Einer Kirche, die geöffnet ist, die „fremde Besucher“ nicht argwöhnisch beobachtet sondern aufnimmt, in der Kinder und Jugendliche – so sie denn mal auftauchen – freundlich empfangen und ihre Unruhe mit Geduld ertragen wird, könnte Zukunft beschieden sein.

Die eigenen noch bestehenden Kreise öffnen, die Angst ablegen, dass andere alles ganz anders machen könnten, heißt Zukunft ermöglichen. Es kann nur „anders“ weitergehen, schließlich ist in unserer katholischen Kirche die „Wandlung“ das zentrale Glaubensmoment. Das gilt auch für die äußere Form von Kirche und Gemeinde!

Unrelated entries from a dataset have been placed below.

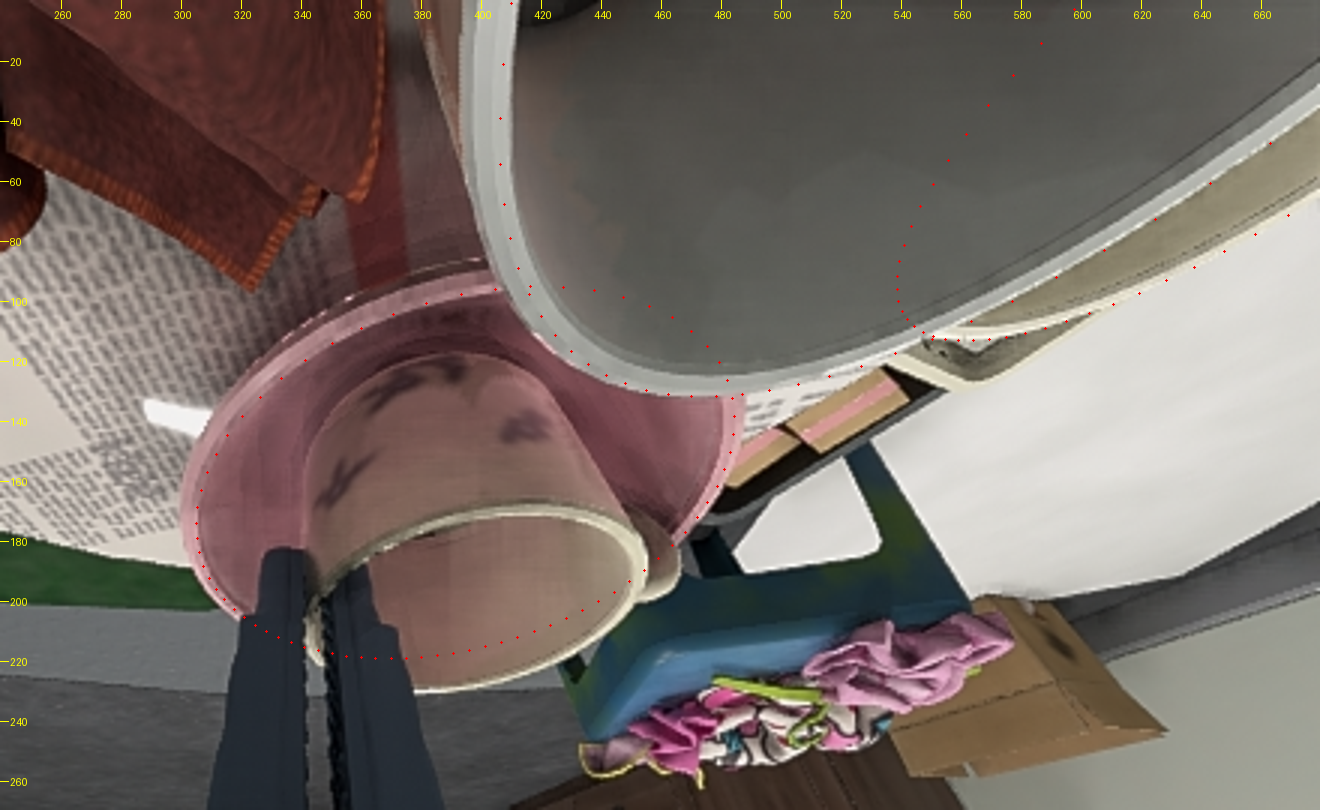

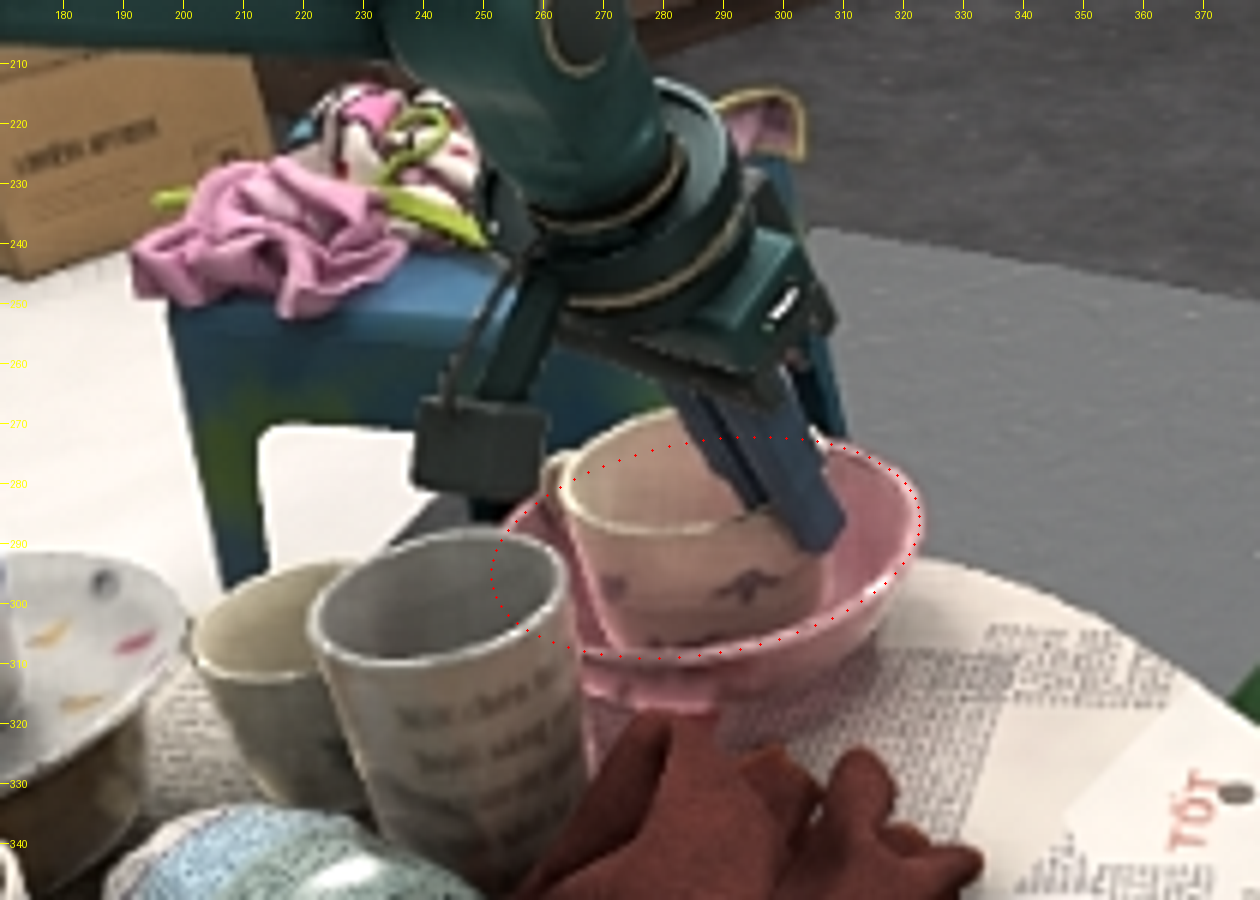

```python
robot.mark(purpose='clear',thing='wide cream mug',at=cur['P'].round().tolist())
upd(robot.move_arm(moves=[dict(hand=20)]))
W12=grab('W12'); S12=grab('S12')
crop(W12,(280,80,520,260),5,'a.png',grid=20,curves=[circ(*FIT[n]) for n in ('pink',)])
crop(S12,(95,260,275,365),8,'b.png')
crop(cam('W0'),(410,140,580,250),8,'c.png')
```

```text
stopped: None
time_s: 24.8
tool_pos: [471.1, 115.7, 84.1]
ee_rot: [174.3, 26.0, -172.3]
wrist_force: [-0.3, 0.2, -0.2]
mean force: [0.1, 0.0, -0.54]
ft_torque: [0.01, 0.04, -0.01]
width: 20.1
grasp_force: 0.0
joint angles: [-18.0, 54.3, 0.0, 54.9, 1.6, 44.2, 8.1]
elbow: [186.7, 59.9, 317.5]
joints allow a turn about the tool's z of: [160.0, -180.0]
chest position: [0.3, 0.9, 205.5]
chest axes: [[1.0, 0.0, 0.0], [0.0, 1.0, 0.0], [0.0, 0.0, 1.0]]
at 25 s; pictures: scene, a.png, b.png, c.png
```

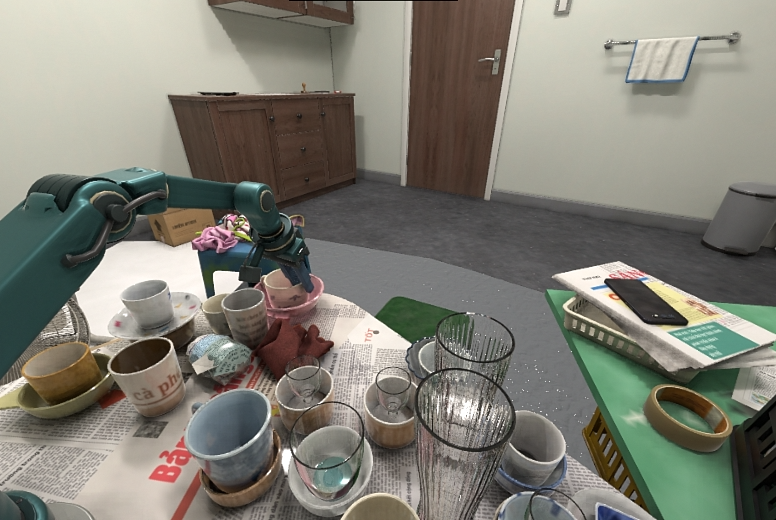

Sichtbar machen, was uns antreibt: Wir kümmern uns um die ältere Generation; wir schicken mit den Sternsingern Boten der Hoffnung aus und teilen mit den Hungernden und Entrechteten in Afrika und Lateinamerika; wir zeigen zu Pfingsten und St. Martin das ökumenische Gesicht der Kirche vor Ort und überbrücken trennende Gräben; wir singen den Glauben in die Zeit hinein.
Auch zu den aktuellen Fragen örtlicher und „großer“ Politik müssen wir unsere Stimme erheben und Gerechtigkeit für die Armen, die Kinder und Alten, die Familien, für unsere Migranten einfordern, sowie auf die Bewahrung der Schöpfung Acht geben.

Beten
So sehr wir uns bemühen mögen, Kirche heute ein Gesicht zu verleihen, das ihr Zukunft und Beachtung gibt, wissen wir aber, dass all dies Nichts ist, wenn es nicht durch IHN gewirkt wird.

Es sind nicht unsere Leistungen und Fähigkeiten, sondern Gottes Werk, sein Wirken durch den Menschen, egal ob Laie oder Bischof. Jeder und Jedem hat er von den Charismen gegeben, sagt uns Paulus an, und wir sollen und dürfen diese Fähigkeiten einsetzen.

Weil wir um Gott als Urgrund unseres Lebens und Wirkens wissen, steht es uns gut an, IHN zu loben und zu preisen.
Und so kommt dem Gebet auch in der heutigen Zeit eine große Bedeutung zu, die allgemein unterschätzt wird. Nicht mit Aktionismus ist Kirche zu halten, sondern mit dem vertrauensvollen Bezugnehmen auf Gott durch seinen Sohn Jesus Christus, mit dem wir zu Gott im Gebet sprechen, unsere Anliegen immer wieder vortragen.

Dank und Klage, Freude und Not sollen wir IHM sagen, um seine Begleitung, seinen Segen bitten, dann wird geschehen, was er uns zugesagt hat. Das ist allerdings nicht immer das, was wir uns gerne vorstellen mögen. Das Reich Gottes wird nicht eine Fortsetzung des irdischen Daseins in paradiesischer Vollkommenheit sein, sondern anders, für uns nicht vorstellbar. Gottes Wille kann niemand manipulieren.
Aber wir dürfen uns darauf verlassen, dass ER uns liebt und weiß, was am Ende für uns richtig und wichtig ist.

Auch uns im 21. Jahrhundert gilt Jesu Wort:

Seid gewiss: Ich bin bei euch alle Tage bis zum Ende der Welt.